I 160 anni dell’Esercito: «Insostituibile contributo alla difesa della pace»

I 160 anni dell’Esercito: «Insostituibile contributo alla difesa della pace»

Riceviamo e pubblichiamo l’intervento del responsabile del dipartimento provinciale di Fratelli d’Italia, Alessandro Farina 

Celebriamo oggi l’Esercito Italiano, come diceva uno spot di alcuni anni fa: l’Esercito degli Italiani.

Tutto iniziò il 17 marzo del 1861, con un provvedimento del ministro della Guerra Manfredo Fanti che decretava la fine dell’Armata Sarda; Il piccolo esercito regionale del Re di Sardegna non era più sufficiente ad assolvere i complessi compiti di controllo e difesa che invece avrebbe dovuto affrontare il nuovo esercito a base nazionale. 

L’avvento del professionismo militare si concretizzò in seguito alla Legge 226 del 2004 che sospese il servizio di leva a partire dal 2005, lasciando però una piccola percentuale di donne e uomini in ferma prefissata dai due ai quattro anni prima del successivo transito nei quadri permanenti.

È chiaro che in centosessant’anni il personale ha sempre costituito la componente più importante del complesso mondo gerarchizzato, lo è ancora più oggi nel periodo storico e direi epocale, che stiamo attraversando.

Quest’anno un pensiero particolare va a tutte le donne e gli uomini che, in questi mesi difficili per la nostra società, si sono contraddistinti sempre in prima linea in un impegno costante e diversificato per contenere e contrastare la diffusione del Covid-19. In continuità ideale con i principi e i valori che ispirarono i soldati del passato, di cui il nostro territorio ne è tangibile testimonianza con le Dolomiti e il Piave, anche gli alpini in armi bellunesi hanno operato con quotidiana abnegazione.

Chiamati in supporto alle strutture ospedaliere locali con l’impiego dei propri medici e infermieri, oltre ai presidi sanitari e l’allestimento degli ospedali da campo.

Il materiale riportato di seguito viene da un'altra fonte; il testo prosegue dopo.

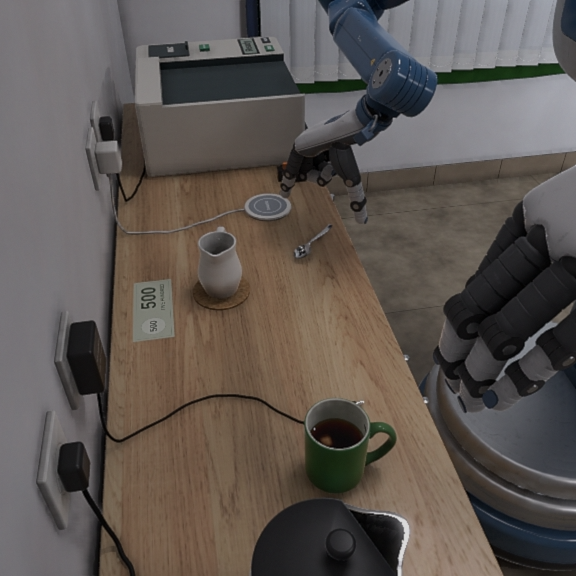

Rispondendo alle richieste pervenute dalle Prefetture di vari comuni, l’Esercito ha messo a disposizione il proprio personale per il controllo del territorio e l’applicazione delle misure di contrasto e contenimento dell’epidemia con i nuclei degli operatori nbc – personale specializzato chiamato ad intervenire in situazioni di fondato pericolo di contagio da sostanze nucleari, biologiche e chimiche – nelle strutture scolastiche e pubbliche.

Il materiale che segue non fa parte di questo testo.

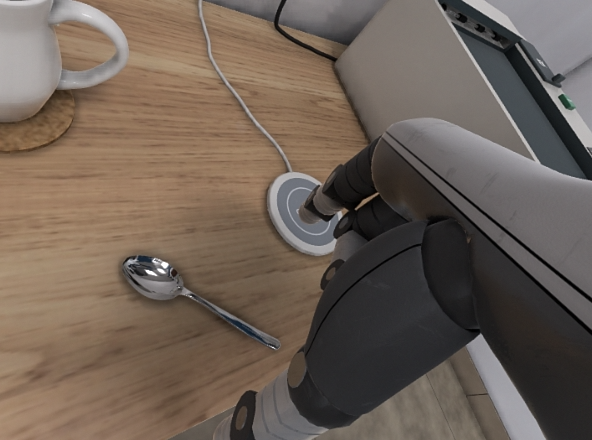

Abbiamo ancora vive le impressionanti e drammatiche immagini dei camion incolonnati per le vie di Bergamo che nella sera del 18 marzo 2020 hanno attraversato la città trasportando i feretri delle vittime del virus. Il loro compito non si è fermato qua; con l’arrivo delle prime dosi di vaccino – operazione “Eos” – i militari hanno garantito il presidio al hub intermodale di Pratica di Mare dal rischio di furti e possibili atti ostili, garantendo successivamente anche il trasporto delle fiale ai punti di distribuzione allestiti sul territorio nazionale, grazie ai propri vettori.

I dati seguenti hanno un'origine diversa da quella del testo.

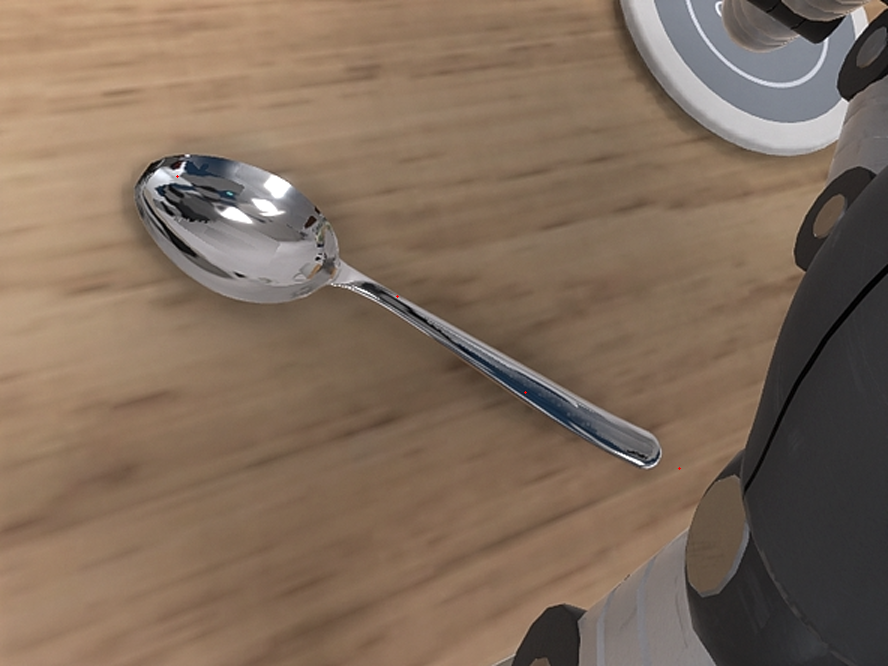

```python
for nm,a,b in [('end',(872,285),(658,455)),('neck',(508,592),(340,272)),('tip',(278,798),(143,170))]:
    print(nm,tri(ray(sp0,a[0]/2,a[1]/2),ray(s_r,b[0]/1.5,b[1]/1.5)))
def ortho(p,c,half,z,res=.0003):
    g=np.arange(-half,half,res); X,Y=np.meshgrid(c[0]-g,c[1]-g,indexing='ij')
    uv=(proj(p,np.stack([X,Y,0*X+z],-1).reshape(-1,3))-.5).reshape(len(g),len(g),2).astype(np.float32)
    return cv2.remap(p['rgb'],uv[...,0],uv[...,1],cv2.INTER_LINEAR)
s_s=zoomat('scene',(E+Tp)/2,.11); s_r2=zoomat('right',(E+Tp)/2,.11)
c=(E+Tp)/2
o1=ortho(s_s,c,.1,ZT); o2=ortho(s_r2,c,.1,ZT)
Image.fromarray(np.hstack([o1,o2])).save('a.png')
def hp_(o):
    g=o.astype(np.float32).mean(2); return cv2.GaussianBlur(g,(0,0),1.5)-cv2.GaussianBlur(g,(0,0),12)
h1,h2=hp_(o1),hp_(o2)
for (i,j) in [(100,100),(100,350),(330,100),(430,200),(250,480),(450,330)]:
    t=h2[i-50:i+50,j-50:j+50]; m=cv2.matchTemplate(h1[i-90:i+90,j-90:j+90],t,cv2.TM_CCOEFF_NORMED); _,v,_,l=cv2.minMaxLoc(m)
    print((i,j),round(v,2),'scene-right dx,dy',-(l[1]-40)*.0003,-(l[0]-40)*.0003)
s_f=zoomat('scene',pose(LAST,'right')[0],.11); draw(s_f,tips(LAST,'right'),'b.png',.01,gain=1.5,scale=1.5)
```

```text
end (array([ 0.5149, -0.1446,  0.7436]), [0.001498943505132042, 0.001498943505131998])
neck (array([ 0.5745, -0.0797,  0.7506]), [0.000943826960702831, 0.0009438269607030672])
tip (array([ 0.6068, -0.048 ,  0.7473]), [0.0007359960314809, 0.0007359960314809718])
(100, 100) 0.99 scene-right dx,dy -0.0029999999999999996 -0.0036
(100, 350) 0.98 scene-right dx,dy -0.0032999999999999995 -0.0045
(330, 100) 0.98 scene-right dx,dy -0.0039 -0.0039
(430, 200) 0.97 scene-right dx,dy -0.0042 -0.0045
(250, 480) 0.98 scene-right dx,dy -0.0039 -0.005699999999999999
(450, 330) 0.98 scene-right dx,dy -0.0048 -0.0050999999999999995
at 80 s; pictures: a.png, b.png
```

Un impiego a favore della sicurezza pubblica, che si è aggiunto alla già avviata operazione Strade Sicure garantendo una presenza capillare sul territorio nazionale contribuendo fattivamente alla realizzazione di un ambiente più sicuro con grande sforzo umano e tecnico.

Riteniamo l’Esercito Italiano una risorsa per questo paese di cui non si può fare a meno, ma non solo, della professionalità dei nostri soldati ne vanno a beneficiare anche stati al di fuori dei confini europei dove ancora i processi di pace sono fragili o le formazioni di governi stabili e democratici rimangono ancora in fase di decollo.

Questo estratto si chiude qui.